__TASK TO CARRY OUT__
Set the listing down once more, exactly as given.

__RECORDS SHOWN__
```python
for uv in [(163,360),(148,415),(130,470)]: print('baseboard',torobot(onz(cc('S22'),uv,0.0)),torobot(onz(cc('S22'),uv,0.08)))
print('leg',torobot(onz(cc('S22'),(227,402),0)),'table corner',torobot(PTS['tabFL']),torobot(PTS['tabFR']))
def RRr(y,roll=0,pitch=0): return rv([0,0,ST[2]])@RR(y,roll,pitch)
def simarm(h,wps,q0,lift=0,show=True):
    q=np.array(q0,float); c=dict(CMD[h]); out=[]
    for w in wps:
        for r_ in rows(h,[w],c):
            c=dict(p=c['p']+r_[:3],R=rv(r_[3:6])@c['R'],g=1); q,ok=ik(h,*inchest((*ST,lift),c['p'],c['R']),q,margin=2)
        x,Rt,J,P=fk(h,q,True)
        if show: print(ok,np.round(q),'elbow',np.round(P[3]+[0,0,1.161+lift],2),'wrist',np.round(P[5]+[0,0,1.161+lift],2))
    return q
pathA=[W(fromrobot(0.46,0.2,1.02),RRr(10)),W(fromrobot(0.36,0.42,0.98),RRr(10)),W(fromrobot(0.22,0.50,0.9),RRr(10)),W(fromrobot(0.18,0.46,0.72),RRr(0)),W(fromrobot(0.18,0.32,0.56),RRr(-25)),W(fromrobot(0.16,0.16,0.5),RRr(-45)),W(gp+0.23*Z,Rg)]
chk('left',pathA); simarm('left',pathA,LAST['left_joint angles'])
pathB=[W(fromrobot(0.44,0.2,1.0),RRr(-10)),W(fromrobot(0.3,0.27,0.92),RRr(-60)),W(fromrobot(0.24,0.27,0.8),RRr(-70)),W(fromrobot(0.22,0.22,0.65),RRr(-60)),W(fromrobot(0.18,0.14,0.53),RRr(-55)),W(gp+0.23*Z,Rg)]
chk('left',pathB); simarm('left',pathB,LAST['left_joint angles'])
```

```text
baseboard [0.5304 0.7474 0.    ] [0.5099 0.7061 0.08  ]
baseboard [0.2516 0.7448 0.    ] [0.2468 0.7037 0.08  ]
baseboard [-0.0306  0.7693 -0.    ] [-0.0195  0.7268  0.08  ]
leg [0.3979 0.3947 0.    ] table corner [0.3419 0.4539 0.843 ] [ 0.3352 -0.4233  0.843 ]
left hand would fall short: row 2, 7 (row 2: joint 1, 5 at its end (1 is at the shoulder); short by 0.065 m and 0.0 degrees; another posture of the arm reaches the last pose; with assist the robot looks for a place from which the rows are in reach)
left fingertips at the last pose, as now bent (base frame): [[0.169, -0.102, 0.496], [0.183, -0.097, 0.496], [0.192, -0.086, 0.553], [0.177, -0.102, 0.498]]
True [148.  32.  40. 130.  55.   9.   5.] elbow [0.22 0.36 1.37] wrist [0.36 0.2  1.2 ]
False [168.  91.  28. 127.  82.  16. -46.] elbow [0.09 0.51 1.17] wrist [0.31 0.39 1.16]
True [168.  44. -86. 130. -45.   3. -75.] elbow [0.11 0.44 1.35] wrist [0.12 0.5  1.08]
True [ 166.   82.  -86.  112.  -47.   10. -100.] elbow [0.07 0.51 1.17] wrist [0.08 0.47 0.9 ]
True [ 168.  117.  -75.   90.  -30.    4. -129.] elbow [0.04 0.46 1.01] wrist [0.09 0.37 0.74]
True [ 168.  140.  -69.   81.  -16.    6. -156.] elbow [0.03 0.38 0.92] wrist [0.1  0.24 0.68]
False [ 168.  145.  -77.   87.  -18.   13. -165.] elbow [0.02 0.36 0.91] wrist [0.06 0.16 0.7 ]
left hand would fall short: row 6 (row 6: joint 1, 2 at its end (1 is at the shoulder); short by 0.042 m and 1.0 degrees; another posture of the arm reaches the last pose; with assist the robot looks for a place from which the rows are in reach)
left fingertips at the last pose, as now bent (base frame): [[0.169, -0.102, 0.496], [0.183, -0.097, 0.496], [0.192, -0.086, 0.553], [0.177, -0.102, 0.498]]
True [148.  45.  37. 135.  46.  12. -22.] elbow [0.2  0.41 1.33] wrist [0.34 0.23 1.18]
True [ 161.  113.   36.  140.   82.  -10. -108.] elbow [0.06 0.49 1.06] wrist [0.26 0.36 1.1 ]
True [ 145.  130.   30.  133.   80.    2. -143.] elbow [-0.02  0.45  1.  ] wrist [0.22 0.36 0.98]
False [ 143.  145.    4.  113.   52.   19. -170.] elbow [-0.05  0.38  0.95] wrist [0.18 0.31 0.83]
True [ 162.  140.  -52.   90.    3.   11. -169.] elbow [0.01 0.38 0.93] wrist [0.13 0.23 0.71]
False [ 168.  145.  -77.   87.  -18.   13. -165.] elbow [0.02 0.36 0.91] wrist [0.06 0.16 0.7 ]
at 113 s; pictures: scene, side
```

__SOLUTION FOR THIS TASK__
```python
for uv in [(163,360),(148,415),(130,470)]: print('baseboard',torobot(onz(cc('S22'),uv,0.0)),torobot(onz(cc('S22'),uv,0.08)))
print('leg',torobot(onz(cc('S22'),(227,402),0)),'table corner',torobot(PTS['tabFL']),torobot(PTS['tabFR']))
def RRr(y,roll=0,pitch=0): return rv([0,0,ST[2]])@RR(y,roll,pitch)
def simarm(h,wps,q0,lift=0,show=True):
    q=np.array(q0,float); c=dict(CMD[h]); out=[]
    for w in wps:
        for r_ in rows(h,[w],c):
            c=dict(p=c['p']+r_[:3],R=rv(r_[3:6])@c['R'],g=1); q,ok=ik(h,*inchest((*ST,lift),c['p'],c['R']),q,margin=2)
        x,Rt,J,P=fk(h,q,True)
        if show: print(ok,np.round(q),'elbow',np.round(P[3]+[0,0,1.161+lift],2),'wrist',np.round(P[5]+[0,0,1.161+lift],2))
    return q
pathA=[W(fromrobot(0.46,0.2,1.02),RRr(10)),W(fromrobot(0.36,0.42,0.98),RRr(10)),W(fromrobot(0.22,0.50,0.9),RRr(10)),W(fromrobot(0.18,0.46,0.72),RRr(0)),W(fromrobot(0.18,0.32,0.56),RRr(-25)),W(fromrobot(0.16,0.16,0.5),RRr(-45)),W(gp+0.23*Z,Rg)]
chk('left',pathA); simarm('left',pathA,LAST['left_joint angles'])
pathB=[W(fromrobot(0.44,0.2,1.0),RRr(-10)),W(fromrobot(0.3,0.27,0.92),RRr(-60)),W(fromrobot(0.24,0.27,0.8),RRr(-70)),W(fromrobot(0.22,0.22,0.65),RRr(-60)),W(fromrobot(0.18,0.14,0.53),RRr(-55)),W(gp+0.23*Z,Rg)]
chk('left',pathB); simarm('left',pathB,LAST['left_joint angles'])
```

```text
baseboard [0.5304 0.7474 0.    ] [0.5099 0.7061 0.08  ]
baseboard [0.2516 0.7448 0.    ] [0.2468 0.7037 0.08  ]
baseboard [-0.0306  0.7693 -0.    ] [-0.0195  0.7268  0.08  ]
leg [0.3979 0.3947 0.    ] table corner [0.3419 0.4539 0.843 ] [ 0.3352 -0.4233  0.843 ]
left hand would fall short: row 2, 7 (row 2: joint 1, 5 at its end (1 is at the shoulder); short by 0.065 m and 0.0 degrees; another posture of the arm reaches the last pose; with assist the robot looks for a place from which the rows are in reach)
left fingertips at the last pose, as now bent (base frame): [[0.169, -0.102, 0.496], [0.183, -0.097, 0.496], [0.192, -0.086, 0.553], [0.177, -0.102, 0.498]]
True [148.  32.  40. 130.  55.   9.   5.] elbow [0.22 0.36 1.37] wrist [0.36 0.2  1.2 ]
False [168.  91.  28. 127.  82.  16. -46.] elbow [0.09 0.51 1.17] wrist [0.31 0.39 1.16]
True [168.  44. -86. 130. -45.   3. -75.] elbow [0.11 0.44 1.35] wrist [0.12 0.5  1.08]
True [ 166.   82.  -86.  112.  -47.   10. -100.] elbow [0.07 0.51 1.17] wrist [0.08 0.47 0.9 ]
True [ 168.  117.  -75.   90.  -30.    4. -129.] elbow [0.04 0.46 1.01] wrist [0.09 0.37 0.74]
True [ 168.  140.  -69.   81.  -16.    6. -156.] elbow [0.03 0.38 0.92] wrist [0.1  0.24 0.68]
False [ 168.  145.  -77.   87.  -18.   13. -165.] elbow [0.02 0.36 0.91] wrist [0.06 0.16 0.7 ]
left hand would fall short: row 6 (row 6: joint 1, 2 at its end (1 is at the shoulder); short by 0.042 m and 1.0 degrees; another posture of the arm reaches the last pose; with assist the robot looks for a place from which the rows are in reach)
left fingertips at the last pose, as now bent (base frame): [[0.169, -0.102, 0.496], [0.183, -0.097, 0.496], [0.192, -0.086, 0.553], [0.177, -0.102, 0.498]]
True [148.  45.  37. 135.  46.  12. -22.] elbow [0.2  0.41 1.33] wrist [0.34 0.23 1.18]
True [ 161.  113.   36.  140.   82.  -10. -108.] elbow [0.06 0.49 1.06] wrist [0.26 0.36 1.1 ]
True [ 145.  130.   30.  133.   80.    2. -143.] elbow [-0.02  0.45  1.  ] wrist [0.22 0.36 0.98]
False [ 143.  145.    4.  113.   52.   19. -170.] elbow [-0.05  0.38  0.95] wrist [0.18 0.31 0.83]
True [ 162.  140.  -52.   90.    3.   11. -169.] elbow [0.01 0.38 0.93] wrist [0.13 0.23 0.71]
False [ 168.  145.  -77.   87.  -18.   13. -165.] elbow [0.02 0.36 0.91] wrist [0.06 0.16 0.7 ]
at 113 s; pictures: scene, side
```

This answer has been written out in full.